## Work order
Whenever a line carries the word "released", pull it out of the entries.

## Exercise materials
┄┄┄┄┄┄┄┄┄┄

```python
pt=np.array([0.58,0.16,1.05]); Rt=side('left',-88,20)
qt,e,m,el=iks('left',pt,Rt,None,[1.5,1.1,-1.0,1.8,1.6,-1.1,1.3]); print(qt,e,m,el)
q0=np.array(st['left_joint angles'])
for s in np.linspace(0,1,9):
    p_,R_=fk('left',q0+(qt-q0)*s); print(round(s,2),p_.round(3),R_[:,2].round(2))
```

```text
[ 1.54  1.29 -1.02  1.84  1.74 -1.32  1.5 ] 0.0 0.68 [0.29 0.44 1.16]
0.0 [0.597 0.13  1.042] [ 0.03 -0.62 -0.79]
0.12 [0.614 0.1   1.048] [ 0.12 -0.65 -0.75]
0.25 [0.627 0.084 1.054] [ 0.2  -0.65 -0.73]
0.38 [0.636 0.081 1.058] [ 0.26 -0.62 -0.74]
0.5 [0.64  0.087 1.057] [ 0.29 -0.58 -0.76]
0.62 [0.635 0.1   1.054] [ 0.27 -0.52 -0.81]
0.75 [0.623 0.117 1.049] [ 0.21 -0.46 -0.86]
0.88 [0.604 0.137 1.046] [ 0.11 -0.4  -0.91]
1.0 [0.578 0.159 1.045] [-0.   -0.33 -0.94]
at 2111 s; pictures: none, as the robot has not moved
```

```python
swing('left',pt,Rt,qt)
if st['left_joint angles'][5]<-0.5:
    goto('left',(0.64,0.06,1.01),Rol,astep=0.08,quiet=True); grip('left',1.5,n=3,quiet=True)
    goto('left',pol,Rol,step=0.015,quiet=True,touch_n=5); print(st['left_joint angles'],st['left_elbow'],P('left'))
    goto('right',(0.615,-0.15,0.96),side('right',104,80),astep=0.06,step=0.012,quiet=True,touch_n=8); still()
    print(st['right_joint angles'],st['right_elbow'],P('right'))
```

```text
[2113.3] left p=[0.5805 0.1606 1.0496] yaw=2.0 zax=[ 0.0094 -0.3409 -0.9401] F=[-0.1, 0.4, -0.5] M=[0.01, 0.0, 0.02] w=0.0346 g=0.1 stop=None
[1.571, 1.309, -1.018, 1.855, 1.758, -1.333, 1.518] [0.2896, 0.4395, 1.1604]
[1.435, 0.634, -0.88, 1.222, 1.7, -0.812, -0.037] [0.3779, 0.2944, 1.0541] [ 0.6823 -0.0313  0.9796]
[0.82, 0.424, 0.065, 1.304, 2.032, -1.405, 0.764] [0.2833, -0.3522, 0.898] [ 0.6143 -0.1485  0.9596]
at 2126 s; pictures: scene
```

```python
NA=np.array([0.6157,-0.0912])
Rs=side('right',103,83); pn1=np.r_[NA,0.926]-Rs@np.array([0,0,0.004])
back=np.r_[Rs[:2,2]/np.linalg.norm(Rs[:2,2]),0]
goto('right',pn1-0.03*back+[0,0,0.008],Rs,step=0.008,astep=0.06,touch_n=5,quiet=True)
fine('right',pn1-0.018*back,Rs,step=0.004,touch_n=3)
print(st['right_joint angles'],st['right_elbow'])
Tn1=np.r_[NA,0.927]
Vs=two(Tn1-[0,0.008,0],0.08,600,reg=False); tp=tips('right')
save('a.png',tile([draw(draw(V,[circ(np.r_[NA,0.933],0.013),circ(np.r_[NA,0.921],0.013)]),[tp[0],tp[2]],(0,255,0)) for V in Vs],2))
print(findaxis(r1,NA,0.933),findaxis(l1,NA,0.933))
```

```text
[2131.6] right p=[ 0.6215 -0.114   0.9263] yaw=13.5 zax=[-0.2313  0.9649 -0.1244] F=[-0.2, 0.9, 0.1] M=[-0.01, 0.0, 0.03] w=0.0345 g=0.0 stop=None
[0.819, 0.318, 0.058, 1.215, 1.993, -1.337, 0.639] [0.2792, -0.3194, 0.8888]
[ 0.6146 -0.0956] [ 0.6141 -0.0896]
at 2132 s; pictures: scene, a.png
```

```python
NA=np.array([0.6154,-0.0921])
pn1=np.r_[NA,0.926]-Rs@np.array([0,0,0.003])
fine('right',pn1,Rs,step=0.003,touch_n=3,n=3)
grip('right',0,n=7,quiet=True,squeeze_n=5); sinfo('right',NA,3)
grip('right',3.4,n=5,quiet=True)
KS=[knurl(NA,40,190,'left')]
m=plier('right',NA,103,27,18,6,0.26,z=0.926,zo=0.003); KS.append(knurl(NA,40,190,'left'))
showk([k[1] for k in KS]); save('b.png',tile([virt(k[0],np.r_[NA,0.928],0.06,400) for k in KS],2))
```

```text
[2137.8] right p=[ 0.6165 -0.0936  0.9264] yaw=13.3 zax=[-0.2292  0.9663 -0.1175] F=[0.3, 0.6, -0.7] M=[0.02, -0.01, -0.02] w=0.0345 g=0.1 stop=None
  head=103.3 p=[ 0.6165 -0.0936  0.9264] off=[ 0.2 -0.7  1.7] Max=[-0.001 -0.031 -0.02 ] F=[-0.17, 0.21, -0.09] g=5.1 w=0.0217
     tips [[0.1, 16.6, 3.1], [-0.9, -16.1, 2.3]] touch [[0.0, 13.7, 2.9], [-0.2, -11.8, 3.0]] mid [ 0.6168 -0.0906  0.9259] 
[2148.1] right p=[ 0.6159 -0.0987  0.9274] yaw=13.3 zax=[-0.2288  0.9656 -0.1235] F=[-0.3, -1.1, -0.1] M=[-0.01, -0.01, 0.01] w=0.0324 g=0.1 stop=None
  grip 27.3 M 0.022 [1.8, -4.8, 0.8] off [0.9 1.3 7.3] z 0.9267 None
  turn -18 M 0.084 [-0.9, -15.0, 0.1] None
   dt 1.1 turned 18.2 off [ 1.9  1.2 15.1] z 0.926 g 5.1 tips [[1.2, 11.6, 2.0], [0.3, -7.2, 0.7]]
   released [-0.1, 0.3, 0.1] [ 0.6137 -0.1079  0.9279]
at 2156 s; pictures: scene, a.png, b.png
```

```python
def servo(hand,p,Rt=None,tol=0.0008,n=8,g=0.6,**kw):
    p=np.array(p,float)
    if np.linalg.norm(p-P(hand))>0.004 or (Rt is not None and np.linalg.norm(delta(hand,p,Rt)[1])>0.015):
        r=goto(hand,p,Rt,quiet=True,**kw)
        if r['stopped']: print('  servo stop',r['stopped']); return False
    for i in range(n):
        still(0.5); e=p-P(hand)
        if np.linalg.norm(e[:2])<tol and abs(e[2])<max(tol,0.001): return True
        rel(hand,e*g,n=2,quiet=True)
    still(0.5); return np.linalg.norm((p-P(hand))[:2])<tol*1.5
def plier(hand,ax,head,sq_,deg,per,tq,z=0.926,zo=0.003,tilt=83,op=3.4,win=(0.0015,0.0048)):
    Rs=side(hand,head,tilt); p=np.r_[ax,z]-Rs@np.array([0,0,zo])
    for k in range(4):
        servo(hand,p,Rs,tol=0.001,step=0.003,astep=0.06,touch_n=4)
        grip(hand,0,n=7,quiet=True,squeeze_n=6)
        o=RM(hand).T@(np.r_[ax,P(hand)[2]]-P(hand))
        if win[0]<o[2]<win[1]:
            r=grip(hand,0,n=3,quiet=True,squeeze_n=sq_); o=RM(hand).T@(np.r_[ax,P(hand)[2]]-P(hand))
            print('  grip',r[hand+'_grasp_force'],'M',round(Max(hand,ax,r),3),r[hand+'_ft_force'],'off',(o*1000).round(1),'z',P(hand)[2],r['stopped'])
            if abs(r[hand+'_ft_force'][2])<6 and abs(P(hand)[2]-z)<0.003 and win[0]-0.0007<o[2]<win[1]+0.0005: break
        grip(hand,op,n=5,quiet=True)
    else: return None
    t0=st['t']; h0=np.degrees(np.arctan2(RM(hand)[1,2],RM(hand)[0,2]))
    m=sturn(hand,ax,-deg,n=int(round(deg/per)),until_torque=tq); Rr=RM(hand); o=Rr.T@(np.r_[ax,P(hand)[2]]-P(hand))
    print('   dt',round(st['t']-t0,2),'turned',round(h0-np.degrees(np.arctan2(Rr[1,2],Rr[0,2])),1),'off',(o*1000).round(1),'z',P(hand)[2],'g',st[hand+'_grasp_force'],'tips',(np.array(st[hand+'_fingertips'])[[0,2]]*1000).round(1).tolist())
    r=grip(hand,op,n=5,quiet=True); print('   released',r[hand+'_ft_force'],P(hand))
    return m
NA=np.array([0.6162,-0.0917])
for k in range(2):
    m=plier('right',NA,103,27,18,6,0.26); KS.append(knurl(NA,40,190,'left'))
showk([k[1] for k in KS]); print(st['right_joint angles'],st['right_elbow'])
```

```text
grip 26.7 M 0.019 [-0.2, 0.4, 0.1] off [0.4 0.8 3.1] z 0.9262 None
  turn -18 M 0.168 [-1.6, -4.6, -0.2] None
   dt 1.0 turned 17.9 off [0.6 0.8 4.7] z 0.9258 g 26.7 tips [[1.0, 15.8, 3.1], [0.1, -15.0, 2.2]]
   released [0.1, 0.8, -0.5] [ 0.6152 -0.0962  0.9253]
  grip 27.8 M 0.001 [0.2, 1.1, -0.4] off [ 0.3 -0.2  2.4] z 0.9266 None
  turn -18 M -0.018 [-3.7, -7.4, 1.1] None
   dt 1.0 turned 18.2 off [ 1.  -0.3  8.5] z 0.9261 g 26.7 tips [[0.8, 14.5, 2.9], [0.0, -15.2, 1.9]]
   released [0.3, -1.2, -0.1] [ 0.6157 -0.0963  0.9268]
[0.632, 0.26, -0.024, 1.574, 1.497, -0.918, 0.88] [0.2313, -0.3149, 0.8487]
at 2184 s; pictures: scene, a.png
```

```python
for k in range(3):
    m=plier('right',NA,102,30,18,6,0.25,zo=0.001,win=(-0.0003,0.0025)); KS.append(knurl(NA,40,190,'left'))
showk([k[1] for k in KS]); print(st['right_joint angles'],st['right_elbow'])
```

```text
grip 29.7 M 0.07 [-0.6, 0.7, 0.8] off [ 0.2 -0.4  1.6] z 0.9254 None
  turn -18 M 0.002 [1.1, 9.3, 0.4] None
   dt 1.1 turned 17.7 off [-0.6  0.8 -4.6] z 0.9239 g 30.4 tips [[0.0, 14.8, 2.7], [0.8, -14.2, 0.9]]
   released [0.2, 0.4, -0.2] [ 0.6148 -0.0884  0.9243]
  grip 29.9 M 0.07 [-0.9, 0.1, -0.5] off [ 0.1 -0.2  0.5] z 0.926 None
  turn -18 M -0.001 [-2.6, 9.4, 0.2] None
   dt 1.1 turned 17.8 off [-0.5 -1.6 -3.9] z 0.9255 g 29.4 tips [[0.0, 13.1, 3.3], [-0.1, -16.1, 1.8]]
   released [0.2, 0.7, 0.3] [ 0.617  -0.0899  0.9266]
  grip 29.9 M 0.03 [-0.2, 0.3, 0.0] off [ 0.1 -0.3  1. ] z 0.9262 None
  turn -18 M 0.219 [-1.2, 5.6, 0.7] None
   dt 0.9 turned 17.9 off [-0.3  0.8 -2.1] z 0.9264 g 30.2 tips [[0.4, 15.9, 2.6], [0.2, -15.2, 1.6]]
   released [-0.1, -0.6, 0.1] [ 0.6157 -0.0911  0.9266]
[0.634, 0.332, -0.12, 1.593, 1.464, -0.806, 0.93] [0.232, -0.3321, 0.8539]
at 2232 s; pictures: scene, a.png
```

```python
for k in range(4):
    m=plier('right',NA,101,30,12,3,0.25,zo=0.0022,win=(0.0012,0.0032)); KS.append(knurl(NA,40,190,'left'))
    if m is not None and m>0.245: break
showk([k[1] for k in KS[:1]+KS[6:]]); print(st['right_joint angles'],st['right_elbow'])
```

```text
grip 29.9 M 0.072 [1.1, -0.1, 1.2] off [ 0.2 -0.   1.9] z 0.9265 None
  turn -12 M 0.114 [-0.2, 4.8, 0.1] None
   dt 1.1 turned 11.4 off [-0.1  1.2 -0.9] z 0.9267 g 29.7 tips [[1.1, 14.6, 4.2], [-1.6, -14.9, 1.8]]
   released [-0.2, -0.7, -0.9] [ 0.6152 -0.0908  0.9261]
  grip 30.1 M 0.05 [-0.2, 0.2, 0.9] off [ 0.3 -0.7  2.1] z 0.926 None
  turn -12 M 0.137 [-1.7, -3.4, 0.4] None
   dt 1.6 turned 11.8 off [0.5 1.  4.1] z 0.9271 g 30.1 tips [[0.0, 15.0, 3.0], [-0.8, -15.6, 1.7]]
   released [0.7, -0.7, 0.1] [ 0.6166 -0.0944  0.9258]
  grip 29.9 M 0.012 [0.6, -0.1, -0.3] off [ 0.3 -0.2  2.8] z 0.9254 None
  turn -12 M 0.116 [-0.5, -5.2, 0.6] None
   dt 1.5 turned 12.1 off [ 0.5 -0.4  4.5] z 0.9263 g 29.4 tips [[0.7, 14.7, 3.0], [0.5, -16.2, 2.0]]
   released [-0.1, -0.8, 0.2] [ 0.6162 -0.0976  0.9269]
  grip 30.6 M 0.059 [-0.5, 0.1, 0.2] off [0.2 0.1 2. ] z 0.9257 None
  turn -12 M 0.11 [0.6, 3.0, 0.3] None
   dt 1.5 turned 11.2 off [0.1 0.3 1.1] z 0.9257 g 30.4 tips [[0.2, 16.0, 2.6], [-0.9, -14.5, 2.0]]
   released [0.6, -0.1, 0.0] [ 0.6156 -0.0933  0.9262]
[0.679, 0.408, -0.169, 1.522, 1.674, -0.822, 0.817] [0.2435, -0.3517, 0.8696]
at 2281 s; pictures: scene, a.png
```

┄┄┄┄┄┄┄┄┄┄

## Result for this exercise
   released [-0.1, 0.3, 0.1] [ 0.6137 -0.1079  0.9279]
    r=grip(hand,op,n=5,quiet=True); print('   released',r[hand+'_ft_force'],P(hand))
   released [0.1, 0.8, -0.5] [ 0.6152 -0.0962  0.9253]
   released [0.3, -1.2, -0.1] [ 0.6157 -0.0963  0.9268]
   released [0.2, 0.4, -0.2] [ 0.6148 -0.0884  0.9243]
   released [0.2, 0.7, 0.3] [ 0.617  -0.0899  0.9266]
   released [-0.1, -0.6, 0.1] [ 0.6157 -0.0911  0.9266]
   released [-0.2, -0.7, -0.9] [ 0.6152 -0.0908  0.9261]
   released [0.7, -0.7, 0.1] [ 0.6166 -0.0944  0.9258]
   released [-0.1, -0.8, 0.2] [ 0.6162 -0.0976  0.9269]
   released [0.6, -0.1, 0.0] [ 0.6156 -0.0933  0.9262]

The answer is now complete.